Xiulin Wang

Carla Schenker, Xiulin Wang, Evrim Acar

Coupled matrix and tensor factorizations (CMTF) have emerged as an effective data fusion tool to jointly analyze data sets in the form of matrices and higher-order tensors. The PARAFAC2 model has shown to be a promising alternative to the CANDECOMP/PARAFAC (CP) tensor model due to its flexibility and capability to handle irregular/ragged tensors. While fusion models based on a PARAFAC2 model coupled with matrix/tensor decompositions have been recently studied, they are limited in terms of possible regularizations and/or types of coupling between data sets. In this paper, we propose an algorithmic framework for fitting PARAFAC2-based CMTF models with the possibility of imposing various constraints on all modes and linear couplings, using Alternating Optimization (AO) and the Alternating Direction Method of Multipliers (ADMM). Through numerical experiments, we demonstrate that the proposed algorithmic approach accurately recovers the underlying patterns using various constraints and linear couplings.

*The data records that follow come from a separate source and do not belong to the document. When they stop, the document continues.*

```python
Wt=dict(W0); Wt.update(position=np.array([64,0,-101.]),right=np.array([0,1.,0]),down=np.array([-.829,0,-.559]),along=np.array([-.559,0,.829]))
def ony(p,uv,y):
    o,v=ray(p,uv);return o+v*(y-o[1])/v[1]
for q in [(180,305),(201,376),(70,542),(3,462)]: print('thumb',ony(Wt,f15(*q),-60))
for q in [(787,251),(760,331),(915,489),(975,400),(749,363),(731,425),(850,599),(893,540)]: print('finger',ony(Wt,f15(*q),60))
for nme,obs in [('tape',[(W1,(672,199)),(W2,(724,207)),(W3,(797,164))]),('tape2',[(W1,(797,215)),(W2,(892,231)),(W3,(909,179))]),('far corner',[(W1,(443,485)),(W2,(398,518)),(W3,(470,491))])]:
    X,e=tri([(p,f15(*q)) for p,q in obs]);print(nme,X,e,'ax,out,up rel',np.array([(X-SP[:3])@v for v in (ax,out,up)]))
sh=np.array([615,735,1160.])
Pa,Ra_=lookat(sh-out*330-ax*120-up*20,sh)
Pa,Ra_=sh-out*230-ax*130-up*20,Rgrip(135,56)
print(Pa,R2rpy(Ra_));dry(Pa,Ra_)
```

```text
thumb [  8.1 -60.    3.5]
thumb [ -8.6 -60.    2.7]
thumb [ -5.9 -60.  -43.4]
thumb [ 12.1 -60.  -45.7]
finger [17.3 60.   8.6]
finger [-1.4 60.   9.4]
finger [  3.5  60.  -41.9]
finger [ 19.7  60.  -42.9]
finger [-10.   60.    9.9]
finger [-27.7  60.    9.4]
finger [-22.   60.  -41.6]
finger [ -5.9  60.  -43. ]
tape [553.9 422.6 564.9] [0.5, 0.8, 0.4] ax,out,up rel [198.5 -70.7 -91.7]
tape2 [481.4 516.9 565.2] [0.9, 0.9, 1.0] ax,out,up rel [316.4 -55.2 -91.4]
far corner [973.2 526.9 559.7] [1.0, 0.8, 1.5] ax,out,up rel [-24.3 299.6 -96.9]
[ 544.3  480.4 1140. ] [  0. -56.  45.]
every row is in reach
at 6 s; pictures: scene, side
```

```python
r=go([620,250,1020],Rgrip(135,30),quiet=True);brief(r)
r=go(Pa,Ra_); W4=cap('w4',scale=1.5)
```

Xiulin Wang, Jing Liu, Fengyu Cong

Tensor decomposition is a fundamental technique widely applied in signal processing, machine learning, and various other fields. However, traditional tensor decomposition methods encounter limitations when jointly analyzing multi-block tensors, as they often struggle to effectively explore shared information among tensors. In this study, we first introduce a novel coupled nonnegative CANDECOMP/PARAFAC decomposition algorithm optimized by the alternating proximal gradient method (CoNCPD-APG). This algorithm is specially designed to address the challenges of jointly decomposing different tensors that are partially or fully linked, while simultaneously extracting common components, individual components and, core tensors. Recognizing the computational challenges inherent in optimizing nonnegative constraints over high-dimensional tensor data, we further propose the lraCoNCPD-APG algorithm. By integrating low-rank approximation with the proposed CoNCPD-APG method, the proposed algorithm can significantly decrease the computational burden without compromising decomposition quality, particularly for multi-block large-scale tensors. Simulation experiments conducted on synthetic data, real-world face image data, and two kinds of electroencephalography (EEG) data demonstrate the practicality and superiority of the proposed algorithms for coupled nonnegative tensor decomposition problems. Our results underscore the efficacy of our methods in uncovering meaningful patterns and structures from complex multi-block tensor data, thereby offering valuable insights for future applications.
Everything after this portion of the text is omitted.